L’interno della cabina era freddo e spoglio, a parte le panche metalliche dello scompartimento anteriore e una decina di rozze cuccette nella zona posteriore, meno ampia. La cabina era molto grande, almeno otto metri per cinque. Una sottile paratia di metallo, con un’apertura senza battente, separava lo scompartimento posteriore da quello anteriore. Un piccolo gabinetto grosso quanto un armadio occupava un angolo di quello posteriore. Finestre che inziavano all’altezza della vita e arrivavano al soffitto erano disposte lungo quello anteriore.

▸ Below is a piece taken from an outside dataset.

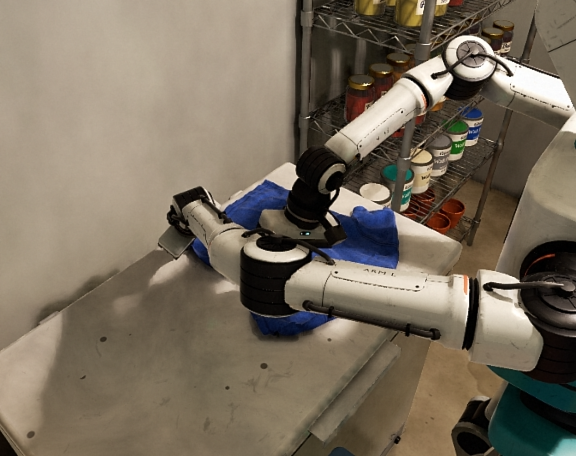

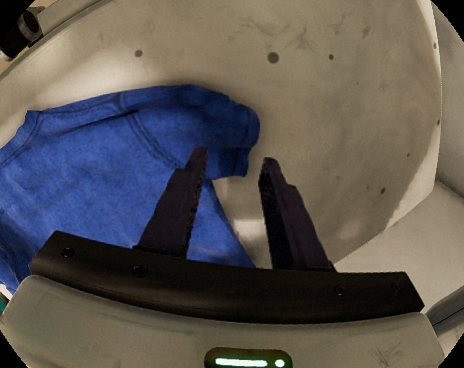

I pellegrini ammucchiarono al centro i bagagli e si misero a battere i piedi e a muovere le braccia per scaldarsi. Martin Sileno si distese su una panca: un mucchio di pelliccia dal quale spuntavano solo i piedi e la testa. Disse: — Non ricordo più come cazzo s’accende il riscaldamento, in questo trabiccolo.

Il Console lanciò un’occhiata ai pannelli con le spie spente. — Funziona a elettricità. Si accenderà quando il colonnello farà muovere la cabina.

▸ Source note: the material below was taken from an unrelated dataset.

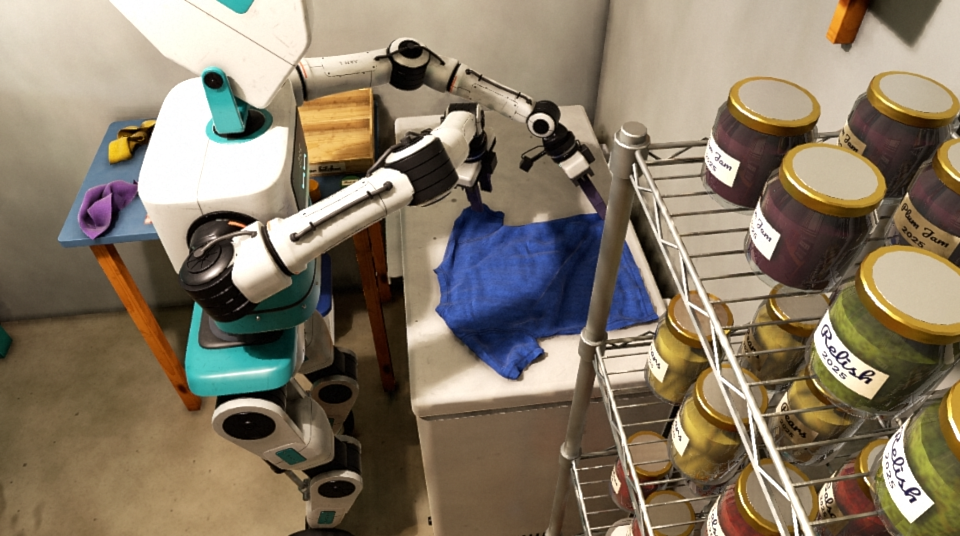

— Se ci riesce — replicò Sileno.

Sol Weintraub, che aveva cambiato il pannolino a Rachel, la avvolse di nuovo nella tuta termica per neonati e la cullò fra le braccia. — Qui non ci sono mai stato, ovviamente — disse. — Voi due sì, invece?

— Già — rispose il poeta.

— No — disse il Console. — Ma ho visto delle foto della funivia.

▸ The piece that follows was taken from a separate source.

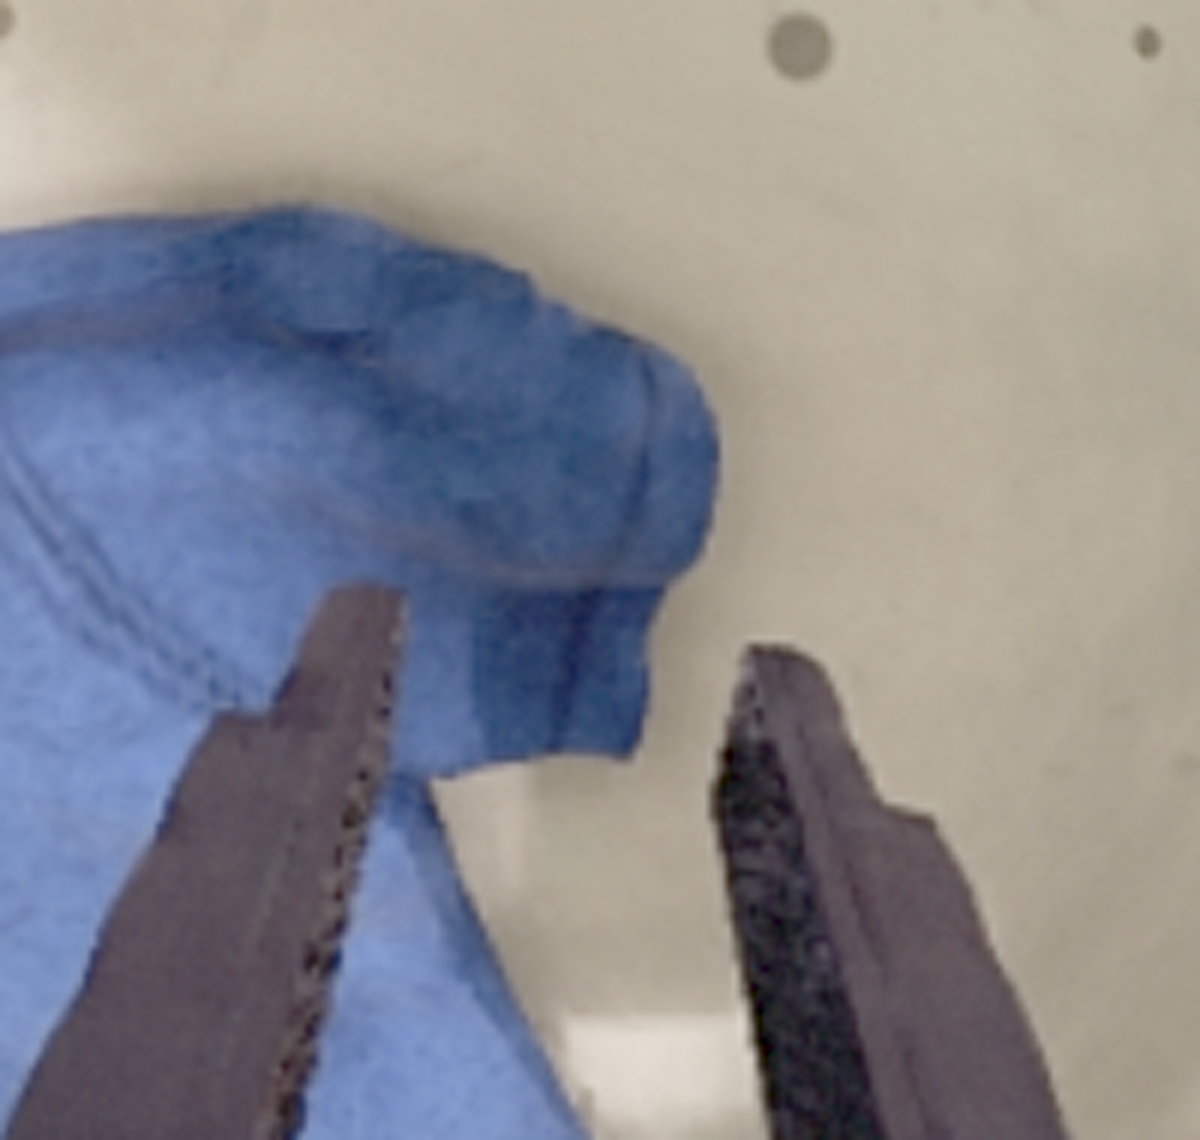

— Kassad ha detto di essere tornato a Keats con questo mezzo una volta — intervenne Lamia dall’altro scompartimento.

— Credo… — iniziò Sol Weintraub, ma fu interrotto da un rumoroso sferragliare di meccanismi e da uno scarto improvviso della lunga cabina che si mise a dondolare tanto da dare la nausea e poi scivolò in avanti sotto l’improvvisa trazione del cavo. Tutti si precipitarono alla finestra sul lato rivolto alla piattaforma.

Kassad, che aveva portato a bordo i suoi bagagli prima di salire la lunga scaletta fino alla postazione dell’operatore, comparve sulla soglia del gabbiotto, scese rapidamente i gradini e corse verso la cabina che stava già passando al di là dell’area di caricamento della piattaforma.

— Non ce la farà — mormorò padre Hoyt.

Negli ultimi dieci metri Kassad accelerò, muovendo le lunghe gambe incredibilmente in fretta, come un cartone animato.

La cabina scivolò oltre la piattaforma di carico e si staccò dalla stazione, lasciando uno spazio vuoto di otto metri sopra le rocce. Il pavimento della piattaforma era striato di ghiaccio. Kassad corse a tutta velocità mentre la cabina s’allontanava.

— Forza! — gridò Brawne Lamia. Gli altri si unirono al grido.

Il Console alzò gli occhi verso la crosta di ghiaccio che si rompeva e cadeva dal cavo mentre la cabina cominciava a salire. Guardò indietro. Il varco era troppo ampio. Kassad non ce l’avrebbe mai fatta.